- William Oscar (W.O. Smith)

Background information
- Born: May 2, 1917 Bartow, Georgia
- Died: May 31, 1991 (aged 74) Nashville, Tennessee
- Genres: Jazz, classical
- Instruments: Double bass, viola

= William Oscar Smith =

William Oscar Smith (May 2, 1917 – May 31, 1991), was a jazz double bassist and music educator. Although he never pursued a solo career, and, as a result, is not often remembered by jazz historians, Smith was an important player in early jazz history as a sideman. Most notably, Smith was the bassist on Coleman Hawkins' iconic 1939 recording of "Body and Soul". The great jazz trumpeter Dizzy Gillespie said of Smith, "Of all the musicians I've had the pleasure of associating with, I can say that Oscar Smith was among the most gifted. His timing and resolution were almost perfect. He helped me discover my own sense of harmony and rhythm." Gillespie describes him as a sideman extraordinaire.

== Life and career ==

W.O. Smith was born in Bartow, Georgia, on May 2, 1917. When he was six months old, his family moved to Philadelphia, Pennsylvania, due to threats his father received from local white supremacists. Smith spent the remainder of his childhood in Philadelphia, graduating from Benjamin Franklin High School. He lived in the same neighbourhood as Dizzy Gillespie who moved to Philadelphia in 1935. Smith and Gillespie started out in music together, playing for the Frankie Fairfax Band until 1937, when Gillespie moved away.

After attending Mastbaum Vocational School of Music and graduating from Lincoln University in 1937, Smith made his way to New York City to enroll at New York University (NYU). During this period, Smith played with some of the greats of jazz history, including Bessie Smith, Fats Waller, Dizzy Gillespie and Coleman Hawkins. Smith became a part of jazz history as the bassist on Coleman Hawkins seminal 1939 recording of "Body and Soul".
In June 1942, he received his Bachelor's Degree from NYU. Smith began graduate studies at the University of Texas at Austin and ultimately earned his Ph.D. from the University of Iowa.

During World War II Smith acted as the band director in the Thirty-Seventh Special Services Company, U.S. Army, stationed in Fort Huachucha, Arizona.

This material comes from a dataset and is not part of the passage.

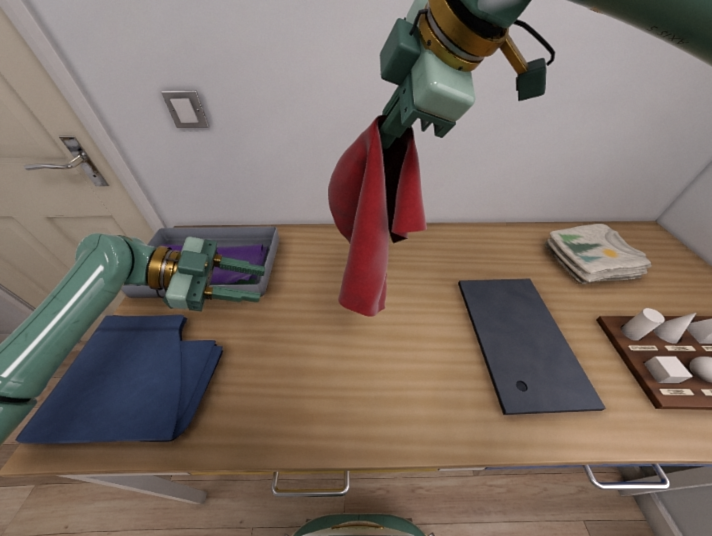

Following his military service, he briefly returned to New York, working as a musician. During this period, Smith began his lifelong career as an educator, teaching at Seward Park High School in New York.

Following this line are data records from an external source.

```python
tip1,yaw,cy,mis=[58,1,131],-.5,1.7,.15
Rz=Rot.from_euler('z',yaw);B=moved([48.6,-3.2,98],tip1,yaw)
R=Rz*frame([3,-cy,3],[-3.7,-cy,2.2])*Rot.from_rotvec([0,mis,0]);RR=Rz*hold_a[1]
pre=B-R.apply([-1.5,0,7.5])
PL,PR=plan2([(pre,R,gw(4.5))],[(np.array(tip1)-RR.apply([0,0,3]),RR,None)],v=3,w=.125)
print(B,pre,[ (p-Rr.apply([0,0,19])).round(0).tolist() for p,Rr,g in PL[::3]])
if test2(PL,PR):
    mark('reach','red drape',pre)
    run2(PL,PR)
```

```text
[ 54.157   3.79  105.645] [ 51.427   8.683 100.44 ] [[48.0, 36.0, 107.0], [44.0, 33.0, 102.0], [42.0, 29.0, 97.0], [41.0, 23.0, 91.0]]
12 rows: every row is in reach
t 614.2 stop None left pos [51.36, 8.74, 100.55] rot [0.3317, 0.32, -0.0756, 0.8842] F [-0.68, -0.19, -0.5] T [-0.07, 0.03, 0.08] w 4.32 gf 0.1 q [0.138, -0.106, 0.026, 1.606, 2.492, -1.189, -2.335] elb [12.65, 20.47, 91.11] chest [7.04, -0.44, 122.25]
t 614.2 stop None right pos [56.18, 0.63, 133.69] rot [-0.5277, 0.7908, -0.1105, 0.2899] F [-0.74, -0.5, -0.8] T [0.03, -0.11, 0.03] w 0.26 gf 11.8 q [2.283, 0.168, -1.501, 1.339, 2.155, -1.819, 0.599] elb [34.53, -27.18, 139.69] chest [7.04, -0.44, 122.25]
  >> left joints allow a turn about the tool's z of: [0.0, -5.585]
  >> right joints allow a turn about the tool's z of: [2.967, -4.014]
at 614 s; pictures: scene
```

In 1945, Smith moved to Baltimore, where he met and married Catherine Leeds in 1948. The couple had three children together: Jacqueline, Jay and Joel.

In 1952, the family settled in Nashville, Tennessee, where Smith began his career on the faculty of the Tennessee State University. In 1962, Smith became the second black member in the history of the Nashville Symphony Orchestra, with which he played double bass and viola for seventeen years. Smith also worked as an adjunct professor at the Blair School of Music at Vanderbilt University.

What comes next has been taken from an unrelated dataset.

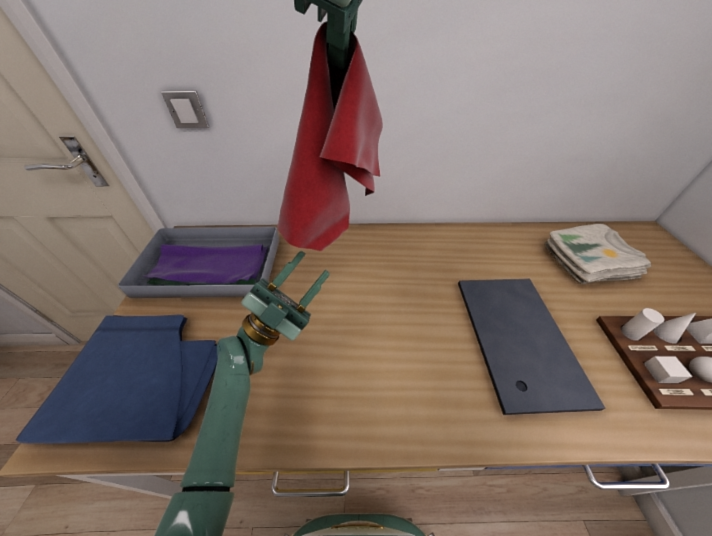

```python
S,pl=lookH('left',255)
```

In 1984 smith opened the W.O. Smith Music School in Nashville with the aim of offering musical instruction to low-income families. On inception, the school served 45 students, it has since developed into a state-of-the-art facility with over 650 students.
In his memoir, Smith remembered his life as that of "a witness, an anonymous witness. A sideman along for the ride. A witness to the birth and growth of jazz as an American art form. A witness to the unfolding drama of the civil rights movement." As he put it, "It has been long and interesting gig for me."

== Death ==

After a lengthy struggle with cancer, W.O. Smith died on May 31, 1991, in Nashville. Shortly before his death, Smith completed his memoir, Sideman: The Long Gig of W.O. Smith, a Memoir which was published posthumously in 1991. He is buried at Woodlawn Memorial Park in Nashville.